Week 2 of The Bachelorette is now in the books. This means it’s been officially one week since Kawhi Leonard ripped the beating heart out of my body after his 92nd bounce on the rim. If you missed my review last week, I am now watching reality TV because I’m a die hard Sixers fan who has nothing else to live for until June 30th. I take solace in the fact the Warriors reminded us we are all competing for second place anyways.
Now, to a competition that is actually up in the air. The Bachelorette, baby.
I hate this show so much and I miss sports. I miss the Sixers so much. I miss Jimmy in the 4th, I miss JJ Redick’s off-balance three pointers. I’m just lost out here in the world of the Bachelorette. This will probably be my impression every week. Now to the episode:
Cam is a psychopath. Let’s just get that out there. He showed up at a group date he wasn’t invited on. He infiltrated another date and made it his own and tried to emasculate another contestant with checks notes. He was the last to get a rose (woah, shocking dramatic effect) and he looked like he was in tears. I’m afraid if he doesn’t win, he will kidnap and or murder this poor girl and this will turn into Law and Order: SVU. Also he dresses like a nerd. Aside from his shenanigans, there wasn’t much drama.
FAVORITES TO WIN:
Luke P looks like American Pharoah in the triple crown races last year. That guy has gone all in from minute one. By episode two he had already confessed he was falling in love with Hannah during a drag show all the guys competed in. She eats up everything This Luke guy is saying, as corny as it is. At one point they were basically dry humping with Luke’s shirt off (more on that later). I guess Jed and Tyler G have a chance. But, it’s just Luke vs himself at this point. It’s a tough battle between Luke being hot enough that Hannah doesn’t care that he’s an obsessive weirdo vs Luke imploding because another guy got to hold her hand that wasn’t him.
Loved the anxiety Hannah gave America when she went 4 wheeling in the mud in an all-white outfit. She went on her individual date Tyler G and while the date itself wasn’t interesting, she essentially dripped herself head to toe in mud because “life is messy”. Her destroying her clothes were definitely a nails on the chalkboard type of cringe moment for those of us who still live and die by the racks at TJ Max.
As I mentioned, Tyler G went on an indivisible date with Hannah. He got a rose before the ceremony. He wanted to tel Hannah how much it meant to him once he got back. While doing that, he stumbles upon Hannah all but fucking Luke P who has his shirt off.
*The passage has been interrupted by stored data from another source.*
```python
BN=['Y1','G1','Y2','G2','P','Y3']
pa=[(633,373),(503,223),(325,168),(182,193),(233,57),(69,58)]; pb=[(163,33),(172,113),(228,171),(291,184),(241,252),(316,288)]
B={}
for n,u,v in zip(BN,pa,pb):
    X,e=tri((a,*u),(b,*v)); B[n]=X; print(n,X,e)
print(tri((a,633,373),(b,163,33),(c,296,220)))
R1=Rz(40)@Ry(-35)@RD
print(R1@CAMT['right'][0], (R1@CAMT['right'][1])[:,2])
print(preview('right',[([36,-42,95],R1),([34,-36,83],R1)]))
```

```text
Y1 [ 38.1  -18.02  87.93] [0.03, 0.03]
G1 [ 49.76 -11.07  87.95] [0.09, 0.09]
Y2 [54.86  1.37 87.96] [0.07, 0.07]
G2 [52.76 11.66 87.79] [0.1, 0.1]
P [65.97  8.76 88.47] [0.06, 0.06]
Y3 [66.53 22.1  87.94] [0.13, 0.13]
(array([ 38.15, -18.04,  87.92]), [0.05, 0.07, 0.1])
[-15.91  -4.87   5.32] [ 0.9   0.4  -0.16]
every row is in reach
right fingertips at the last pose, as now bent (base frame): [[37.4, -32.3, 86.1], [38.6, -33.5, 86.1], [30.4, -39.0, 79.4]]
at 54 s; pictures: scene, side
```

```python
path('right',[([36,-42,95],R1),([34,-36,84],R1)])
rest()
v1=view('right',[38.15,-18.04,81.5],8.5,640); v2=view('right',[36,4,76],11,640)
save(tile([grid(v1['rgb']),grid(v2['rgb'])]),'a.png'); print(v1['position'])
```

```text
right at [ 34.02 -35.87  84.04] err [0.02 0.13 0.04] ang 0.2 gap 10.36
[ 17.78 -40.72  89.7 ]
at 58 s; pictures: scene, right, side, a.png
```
The look of absolutely dismay on that boy Tyler’s face when he sees that is the look I had when Kawhi’s shit went in and I had the idea to start this blog series in the first place. He says, “what do we have here?” like a heartbroken dad who caught his daughter giving her first hand job to her high school sweetheart in the basement. That poor guy.
Episode 2 in the books. Would like to thank the Warriors for reminding me that this was all a silver medal race to begin with. It makes me feel a lot better about watch The Bachelorette instead of the NBA Playoffs.